Suitable thermoplastic elastomers are for example polyester elastomers, co-polyester elastomers, styrene block copolymers like SBS (styrene-butadiene block copolymer) or SEBS (styrene-ethylene-butylene-styrene block copolymer), elastic co-polyamides, thermoplastic silicones, and elastomeric polyolefins. Especially, materials selected from the group consisting of polyester elastomers and thermoplastic co-polyesters are found suitable. The terms TPC or TPE-E are used to summarize polyester elastomers and thermoplastic co-polyesters.
TPC materials outperform polyurethanes in terms of mechanical durability and good ageing properties. Especially ageing behaviour of the TPC materials is desirable for the membranes according to the invention because of the increased lifetime performance in comparison to other multi-layer membranes.
In a preferred embodiment, the acoustic membrane according to the invention is characterized in that the thermoplastic elastomer forming the first outer layer and the thermoplastic elastomer forming the second outer layer are independently from each other selected from the group consisting of polyester elastomers, co-polyester elastomers, styrene block copolymers, elastic co-polyamides, thermoplastic silicones, and elastomeric polyolefins, preferably co-polyester elastomers.
In another preferred embodiment, the acoustic membrane according to the invention is characterized in that the first outer layer and the second outer layer are formed by the same thermoplastic elastomer.
In view of easier manufacturing of the membranes and further processing for acoustic devices, symmetrical arrangements may be preferred. Mechanical protection is desired on both sides of the membrane. Thus, a symmetrical arrangement is preferred, wherein both outer layers are of the same material.
In one embodiment the acoustic membrane according to the invention is characterized in that at least one damping layer intervenes between the first and the second outer layer. The damping layer preferably is an elastomeric material or a rubber such as a material selected out of the group consisting of acrylic material, silicone material and polybutadiene rubber.
A damping layer is of a material that allows mechanical damping. Mechanical damping refers to the fact that the membrane might show some failure modes especially around the membrane's resonance frequency. A damping layer may reduce undesired failure modes. The damping layer is preferably formed by a soft and elastic material. Suitable synthetic rubber materials are preferred such as acrylic material, silicone material or polybutadiene rubber. Preferably, the damping material has a high mechanical loss. The proposed acrylic or silicone materials may also serve as glue layer to connect the individual layers of the acoustic membrane. Acrylic material is preferred for the damping layer due to excellent damping properties for acoustical applications.
Different inner arrangements of the membrane according to the invention have been investigated by the inventors.
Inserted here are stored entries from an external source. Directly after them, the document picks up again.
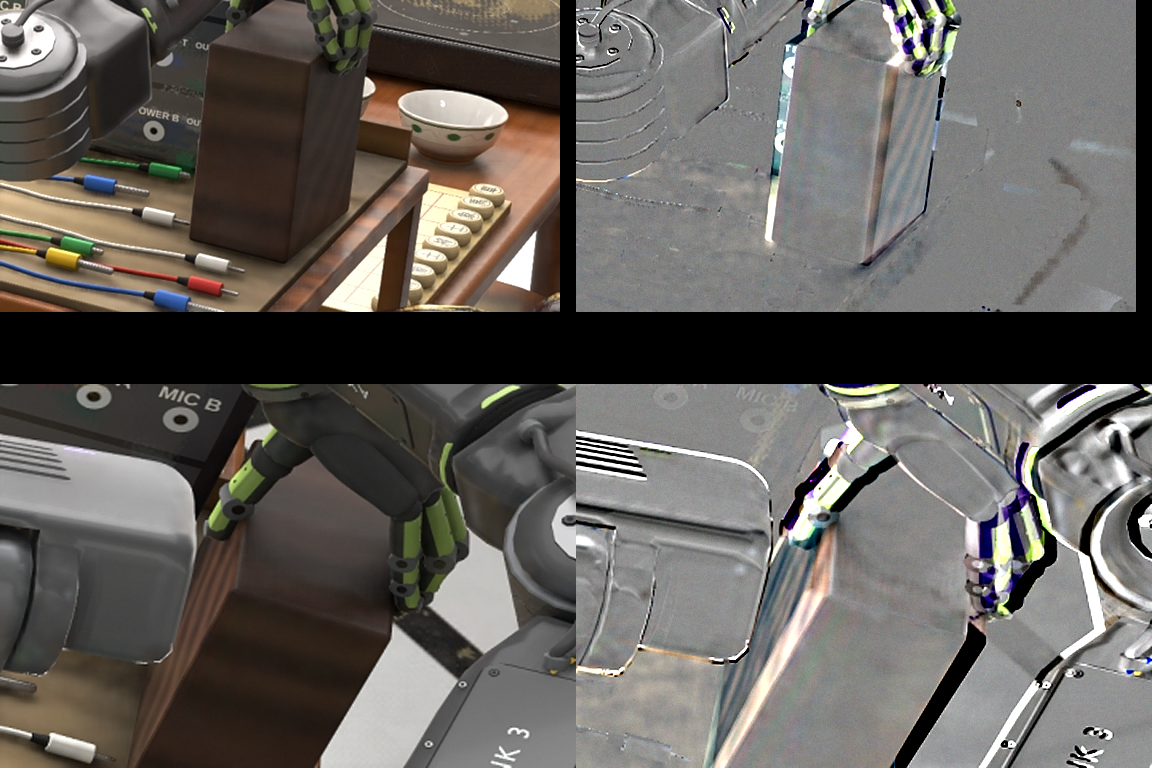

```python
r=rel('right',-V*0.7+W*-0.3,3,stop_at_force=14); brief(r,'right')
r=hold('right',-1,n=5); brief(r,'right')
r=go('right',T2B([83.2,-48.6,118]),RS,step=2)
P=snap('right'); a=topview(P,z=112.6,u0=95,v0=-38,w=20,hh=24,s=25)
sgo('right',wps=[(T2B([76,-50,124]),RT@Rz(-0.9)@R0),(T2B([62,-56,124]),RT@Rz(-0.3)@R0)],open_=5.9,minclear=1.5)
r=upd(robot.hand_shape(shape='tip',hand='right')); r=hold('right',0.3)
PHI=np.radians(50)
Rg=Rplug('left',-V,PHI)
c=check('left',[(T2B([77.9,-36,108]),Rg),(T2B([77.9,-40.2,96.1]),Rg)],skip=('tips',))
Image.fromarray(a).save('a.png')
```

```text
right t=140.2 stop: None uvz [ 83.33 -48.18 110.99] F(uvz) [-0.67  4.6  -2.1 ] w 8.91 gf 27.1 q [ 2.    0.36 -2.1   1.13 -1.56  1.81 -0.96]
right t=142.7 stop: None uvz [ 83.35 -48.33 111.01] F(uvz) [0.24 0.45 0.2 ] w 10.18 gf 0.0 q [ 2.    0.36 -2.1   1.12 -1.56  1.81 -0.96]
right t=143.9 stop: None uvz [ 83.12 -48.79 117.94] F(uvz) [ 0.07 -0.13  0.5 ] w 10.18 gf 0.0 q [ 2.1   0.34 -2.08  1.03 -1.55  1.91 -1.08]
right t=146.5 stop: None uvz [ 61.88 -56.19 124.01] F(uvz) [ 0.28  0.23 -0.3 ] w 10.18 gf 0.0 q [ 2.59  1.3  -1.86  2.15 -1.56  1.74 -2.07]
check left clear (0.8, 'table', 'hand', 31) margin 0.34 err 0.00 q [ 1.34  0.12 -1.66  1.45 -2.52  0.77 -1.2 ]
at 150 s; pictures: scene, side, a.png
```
If one single damping layer intervenes between the first and the second outer layer, the membrane according to the invention is a three-layered membrane. Exemplarily, three-layer membrane may be composed of a first outer layer being a thermoplastic elastomer like TPC, an internal layer being an acrylic material for damping and a second outer layer being the same thermoplastic elastomer as the first outer layer.
Alternatively also five-layer membranes have been investigated. As in the three layer membranes described above, each of the outer layers is in direct contact with a damping layer being an elastic material preferably selected out of the group consisting acrylic material, silicone material and polybutadiene rubber. Additionally, a central reinforcement layer separates two damping layers.
Thus, in one embodiment of the invention, the membrane comprises five layers, wherein the central layer is a reinforcement layer and a first damping layer and a second damping layer intervene between the reinforcement layer and the first and second outer layer, respectively.
Preferably, the central layer is made out of a material having a higher Young's modulus as the outer layers. The material of the central layer is for example a thermoplastic material such as PAEK, PEI, PAR, modified PAR, PPSU, PSU, PES, PET, PEN, PA, PC, preferably PEEK.
Moreover, in a five-layer membrane it may be preferred that the first and second outer layers are made from a TPC material and the first and the second damping layers are an acrylic material.
Thermal formability of thermoplastic materials (like e.g. PEEK) is a big advantage for designing acoustic membranes and the proposed materials allow that the complete acoustic membrane according to the invention may be formed by a heat-based method. Material characteristics of PEEK provide that the composite membrane has excellent properties. In a five-layered arrangement according to the present invention, the advantages of a thermoplastic reinforcement layer can be used while the largest and surface exposed parts of the membrane, i.e. the outer layers are formed by a thermoplastic material with protective behaviour and preferably cheaper basic material. Moreover, it was found that composite membranes according to this embodiment achieve similar or elongated life times while the fraction of PEEK may be reduced in comparison to membranes with PEEK as outer layers. The protective thermoplastic elastomers seem to form synergies with the stiffer core-layers. Alternative materials used for the reinforcement layer, e.g. PAR, may achieve similar results as PEEK laminates.
In another aspect, the invention provides an acoustic device comprising a membrane according to the invention. Exemplary, the acoustic device may be an electro dynamic acoustic transducer. The acoustic device may comprise a transducer element and a coil, wherein the coil is coupled to the oscillating membrane according to the invention. Optionally the acoustic device may further comprise a base member and/or a cover member.
An acoustic device is a loudspeaker or a microphone, in particular also for a miniature loudspeaker as applied in mobile phones, notebooks, tablets, gaming consoles, earphones, hands-free speakerphones, modem televisions and also in the automotive sector.
The acoustic device according to the invention may be a miniature application, wherein the area formed by the membrane according to the invention is smaller than 10 cm², for example the area of the acoustic membrane may be smaller than 5 cm².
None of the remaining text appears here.